Chase Morgan
Object Detection
Text Display
Abbey of New Clairvaux Sprint 4
04/26/2026
Sprint Overview
Sprint four is over and with it came a lot of progress towards finishing this project! The main goal for this sprint was to get a test build to show off to our client at New Clairvaux. For this we needed to take our pre-trained model and train it with the actual data needed. For this we had a few team members (including myself) go on-site to capture the necessary data. Very little programming was done this sprint as most programming was completed last sprint and now, we just need data. 14 cards were completed in total during sprint four.
The first thing completed this sprint was pretty much the only coding done which related to capturing bounding box data from a scan. This isn't too difficult but requires us to create more tensors and more channels in our model which does increase runtime complexity. The scanning service once a scan is complete will send the data to the scan user interface service. The scan user interface service then takes that data to give translation data to a pre-existing bounding box visual element to draw over the camera visual element.
Scan Logic With Bounding Boxes
After that I made some visual display for when the user is scanning. Before, it was just scanning under the hood, but now it will tell the user when it is scanning, if it found something, and an error if nothing was found. This is all handled via the event in the scan service that invokes when a scan starts and is finished. A variable is then set in a data object which the UI binds to via data bindings.
After all this was done, we went on-site to take pictures of as many stops within the app as possible. After the pictures were taken, an application to label was searched for. We landed on Label Studio as it is the successor to Label IMG and is open source unlike most labelling software.
Next came the lengthy part, labelling and validating the data. Every image taken needs to be manually labelled one by one. Most of our stops have around 600 images (which is still on the smaller side), so it takes hours to label each stop. I was assigned the first two just to make sure our model was even close to being able to correctly identify each stop.
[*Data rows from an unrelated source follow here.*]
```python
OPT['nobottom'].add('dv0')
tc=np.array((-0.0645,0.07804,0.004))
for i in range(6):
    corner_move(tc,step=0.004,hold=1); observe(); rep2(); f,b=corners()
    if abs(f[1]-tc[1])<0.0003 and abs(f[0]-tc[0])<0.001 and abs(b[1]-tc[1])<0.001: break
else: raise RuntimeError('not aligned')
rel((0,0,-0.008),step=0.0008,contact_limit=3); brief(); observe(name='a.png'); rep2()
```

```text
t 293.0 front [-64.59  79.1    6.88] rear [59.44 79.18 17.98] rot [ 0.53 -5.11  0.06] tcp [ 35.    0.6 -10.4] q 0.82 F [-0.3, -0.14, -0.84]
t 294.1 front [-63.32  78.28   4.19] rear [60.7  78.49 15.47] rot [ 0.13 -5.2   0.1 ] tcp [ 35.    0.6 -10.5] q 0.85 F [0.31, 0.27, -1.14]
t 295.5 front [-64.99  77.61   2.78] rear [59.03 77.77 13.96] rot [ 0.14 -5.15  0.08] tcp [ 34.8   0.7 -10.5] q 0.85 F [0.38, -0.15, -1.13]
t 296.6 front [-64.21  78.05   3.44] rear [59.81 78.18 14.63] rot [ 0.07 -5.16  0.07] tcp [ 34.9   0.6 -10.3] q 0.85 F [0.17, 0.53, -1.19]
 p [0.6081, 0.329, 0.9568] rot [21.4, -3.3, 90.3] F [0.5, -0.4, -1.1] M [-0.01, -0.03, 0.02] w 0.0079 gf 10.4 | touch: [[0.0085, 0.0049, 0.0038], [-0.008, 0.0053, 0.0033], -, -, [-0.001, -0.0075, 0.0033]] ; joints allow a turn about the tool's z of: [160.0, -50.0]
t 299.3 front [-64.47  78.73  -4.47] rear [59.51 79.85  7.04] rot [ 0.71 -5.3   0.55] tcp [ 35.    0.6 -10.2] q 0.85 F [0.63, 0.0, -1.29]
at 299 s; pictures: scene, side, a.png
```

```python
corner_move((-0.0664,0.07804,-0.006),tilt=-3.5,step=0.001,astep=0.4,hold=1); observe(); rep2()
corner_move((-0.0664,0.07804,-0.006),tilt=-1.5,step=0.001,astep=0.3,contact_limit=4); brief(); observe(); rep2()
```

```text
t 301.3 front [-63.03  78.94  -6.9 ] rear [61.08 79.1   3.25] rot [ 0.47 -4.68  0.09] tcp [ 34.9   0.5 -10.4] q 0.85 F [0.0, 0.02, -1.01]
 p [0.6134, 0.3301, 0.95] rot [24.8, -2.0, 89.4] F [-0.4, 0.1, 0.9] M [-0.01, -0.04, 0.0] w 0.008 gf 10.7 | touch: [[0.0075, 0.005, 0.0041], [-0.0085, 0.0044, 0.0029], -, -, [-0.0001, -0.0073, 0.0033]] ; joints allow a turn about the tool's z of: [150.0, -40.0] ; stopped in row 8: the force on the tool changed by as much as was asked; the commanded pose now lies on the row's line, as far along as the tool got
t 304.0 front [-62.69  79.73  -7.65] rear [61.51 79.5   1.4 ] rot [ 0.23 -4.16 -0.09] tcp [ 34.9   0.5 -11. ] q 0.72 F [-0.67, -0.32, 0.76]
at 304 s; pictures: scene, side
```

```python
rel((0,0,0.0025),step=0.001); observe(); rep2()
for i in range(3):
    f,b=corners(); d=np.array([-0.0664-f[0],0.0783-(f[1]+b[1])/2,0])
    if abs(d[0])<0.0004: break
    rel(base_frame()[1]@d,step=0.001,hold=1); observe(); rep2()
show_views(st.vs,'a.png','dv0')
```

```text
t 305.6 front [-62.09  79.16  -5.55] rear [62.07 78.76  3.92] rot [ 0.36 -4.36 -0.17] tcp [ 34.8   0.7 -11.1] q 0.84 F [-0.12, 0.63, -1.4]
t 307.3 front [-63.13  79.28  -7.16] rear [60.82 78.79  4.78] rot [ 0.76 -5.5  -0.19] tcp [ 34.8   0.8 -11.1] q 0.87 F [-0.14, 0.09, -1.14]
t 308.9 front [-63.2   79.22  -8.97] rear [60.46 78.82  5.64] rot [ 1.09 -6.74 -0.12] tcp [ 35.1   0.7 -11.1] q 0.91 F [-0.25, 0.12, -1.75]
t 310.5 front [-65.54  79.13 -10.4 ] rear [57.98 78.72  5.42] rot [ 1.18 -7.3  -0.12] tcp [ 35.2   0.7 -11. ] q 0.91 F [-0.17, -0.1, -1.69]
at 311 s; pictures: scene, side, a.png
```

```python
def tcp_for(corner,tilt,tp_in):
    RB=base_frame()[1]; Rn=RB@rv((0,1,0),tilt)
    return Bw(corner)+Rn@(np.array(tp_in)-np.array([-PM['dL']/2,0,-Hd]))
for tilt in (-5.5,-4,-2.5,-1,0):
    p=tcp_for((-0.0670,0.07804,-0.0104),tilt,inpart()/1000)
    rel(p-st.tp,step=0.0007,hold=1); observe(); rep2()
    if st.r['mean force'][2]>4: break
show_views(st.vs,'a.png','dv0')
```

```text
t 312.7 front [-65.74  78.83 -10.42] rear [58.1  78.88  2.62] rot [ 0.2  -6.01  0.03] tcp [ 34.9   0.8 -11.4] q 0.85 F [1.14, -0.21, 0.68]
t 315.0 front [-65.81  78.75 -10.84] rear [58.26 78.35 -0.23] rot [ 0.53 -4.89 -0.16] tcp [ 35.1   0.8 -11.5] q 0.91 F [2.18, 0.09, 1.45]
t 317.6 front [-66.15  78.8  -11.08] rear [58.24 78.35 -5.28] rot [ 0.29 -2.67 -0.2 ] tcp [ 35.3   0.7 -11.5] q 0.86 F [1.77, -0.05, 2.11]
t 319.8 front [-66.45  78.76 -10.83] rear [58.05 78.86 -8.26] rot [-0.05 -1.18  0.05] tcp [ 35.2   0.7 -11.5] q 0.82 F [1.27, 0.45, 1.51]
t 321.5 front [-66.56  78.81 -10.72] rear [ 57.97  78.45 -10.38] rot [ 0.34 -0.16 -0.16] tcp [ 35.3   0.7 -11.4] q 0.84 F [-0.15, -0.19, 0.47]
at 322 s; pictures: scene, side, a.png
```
Luckily, our model was able to successfully identify each stop with no trouble whatsoever.
Overall, this sprint started out stressful as we were still unsure if we would be able to meet our deadline. With this success it completely got rid of any worries I had about this project and now I believe we will make our May 14th deadline no problem! Thanks for reading!
Bounding Boxes
Object Detection
Abbey of New Clairvaux Sprint 3
04/12/2026
Sprint Overview
Sprint three is over and with it came some good work on the project! This sprint we were able to get an actual build out for testing. A lot was learned during this sprint, especially about dealing with lower performant platforms like web builds for Unity. Unfortunately, due to the complexity of the tasks assigned this sprint only three cards were completed. The main thing focused on during this sprint was implementing the main feature for this product which is the scanning feature.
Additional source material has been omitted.